Thursday, July 22, 2010

D.C. Day 2

at Adam Good's

The trip rolls on, and I can scratch two more writers off my list. The photo above is from Adam Good's apartment: his next piece in progress. Adam's recent work has been about generating "new potential truths" through improvised remixes of existing texts — a rather fanciful pursuit, but certainly entertaining in practice. His selections for today's reading included shuffled fragments of books by Rod Smith and Rosmarie Waldrop, as well as a book on cognitive science.

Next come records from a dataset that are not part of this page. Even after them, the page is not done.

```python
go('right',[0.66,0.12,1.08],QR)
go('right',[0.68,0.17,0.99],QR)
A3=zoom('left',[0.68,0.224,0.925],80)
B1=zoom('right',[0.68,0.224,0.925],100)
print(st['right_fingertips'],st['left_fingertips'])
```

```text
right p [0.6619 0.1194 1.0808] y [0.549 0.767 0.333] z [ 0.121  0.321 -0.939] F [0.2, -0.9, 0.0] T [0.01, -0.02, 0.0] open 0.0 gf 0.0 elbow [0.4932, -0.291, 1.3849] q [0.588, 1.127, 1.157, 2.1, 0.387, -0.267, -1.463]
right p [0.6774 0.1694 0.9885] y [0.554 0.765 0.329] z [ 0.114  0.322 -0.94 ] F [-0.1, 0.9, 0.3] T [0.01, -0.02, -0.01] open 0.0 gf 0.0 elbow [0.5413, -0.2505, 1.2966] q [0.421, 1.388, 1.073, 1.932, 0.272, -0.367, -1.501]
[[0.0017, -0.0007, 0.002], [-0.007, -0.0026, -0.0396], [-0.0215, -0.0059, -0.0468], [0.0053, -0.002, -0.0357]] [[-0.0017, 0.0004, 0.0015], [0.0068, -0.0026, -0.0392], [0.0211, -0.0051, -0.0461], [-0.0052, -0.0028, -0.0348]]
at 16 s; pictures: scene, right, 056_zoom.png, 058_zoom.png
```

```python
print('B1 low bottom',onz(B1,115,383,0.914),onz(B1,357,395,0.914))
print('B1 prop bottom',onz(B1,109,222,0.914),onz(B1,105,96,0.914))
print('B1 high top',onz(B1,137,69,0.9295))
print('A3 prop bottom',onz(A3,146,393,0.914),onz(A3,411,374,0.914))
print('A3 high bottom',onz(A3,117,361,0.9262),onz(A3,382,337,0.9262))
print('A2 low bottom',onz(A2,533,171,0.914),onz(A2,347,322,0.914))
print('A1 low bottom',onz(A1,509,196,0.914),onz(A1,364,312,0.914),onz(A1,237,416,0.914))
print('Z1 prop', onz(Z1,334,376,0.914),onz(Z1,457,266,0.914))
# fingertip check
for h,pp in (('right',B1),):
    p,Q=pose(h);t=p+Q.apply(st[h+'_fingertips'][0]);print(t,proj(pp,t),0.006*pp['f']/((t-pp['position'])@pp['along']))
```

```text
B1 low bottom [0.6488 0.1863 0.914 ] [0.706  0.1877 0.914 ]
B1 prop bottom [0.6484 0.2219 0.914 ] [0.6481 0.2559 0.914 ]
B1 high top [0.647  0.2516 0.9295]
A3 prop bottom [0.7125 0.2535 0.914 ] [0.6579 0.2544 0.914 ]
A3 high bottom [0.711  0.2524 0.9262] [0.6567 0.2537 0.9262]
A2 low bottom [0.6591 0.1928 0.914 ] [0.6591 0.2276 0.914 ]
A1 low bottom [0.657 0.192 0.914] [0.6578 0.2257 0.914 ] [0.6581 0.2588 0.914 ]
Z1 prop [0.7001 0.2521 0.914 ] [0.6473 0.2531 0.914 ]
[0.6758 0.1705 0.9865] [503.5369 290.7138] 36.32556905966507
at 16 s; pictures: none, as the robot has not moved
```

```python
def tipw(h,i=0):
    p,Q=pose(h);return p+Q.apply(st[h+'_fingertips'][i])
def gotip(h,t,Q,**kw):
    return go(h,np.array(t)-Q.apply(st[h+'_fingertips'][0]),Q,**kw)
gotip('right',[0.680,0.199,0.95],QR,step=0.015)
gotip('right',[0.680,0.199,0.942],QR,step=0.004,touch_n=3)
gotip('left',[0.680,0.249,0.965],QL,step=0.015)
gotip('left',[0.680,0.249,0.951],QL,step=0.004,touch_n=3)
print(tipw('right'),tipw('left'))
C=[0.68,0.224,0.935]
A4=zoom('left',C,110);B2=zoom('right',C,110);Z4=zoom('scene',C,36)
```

Adam's apartment is in a neighborhood in the beginning stages of gentrification, but Latin American culture still dominates heavily. Taquerías and bodegas (and many, many liquor stores) line 14th St. in North D.C., and I heard a kid on the street refer to the neighborhood as "the 1-4." We forewent Mexican food, however, in favor of the air conditioning at a thin-crust pizza place. We shared a sausage-and-pepper pie, and it was good.

Adam Good

And my first interview of the day was with Maureen Thorson, a federal customs attorney by day and poet by night. We talked about her recent use of the genre tropes of sea shanties, and I discovered that she's one of the few other people I've met who likes archy and mehitabel. Maureen gave me a beautiful little chap called Epithalamion, which is an erasure of the Spenser poem of the same name (à la Jen Bervin's Nets). I have a pretty serious fascination with the original, so this too was a happy coincidence.

Maureen Thorson

When the work day was done, I had dinner at a Thai restaurant with my uncle and his family. The AFI theater was right around the corner, so I stopped by after to see a newly restored print of Godard's Breathless. Man oh man, is that movie funny. And there were only 15 people in the audience, which added a distinct charm to the occasion. Afterward, I overheard a well-dressed guy saying to his teenage daughter, "Really? You followed the whole thing without subtitles? That's great!"

I have two or three more interviews downtown tomorrow, and at 8:00 p.m. I'll be catching an overnight bus to Athens, Georgia. It'll be my first overnighter, and it should be a good measure of the discomfort level I can expect from the rest of the trip. Fingers crossed, etc.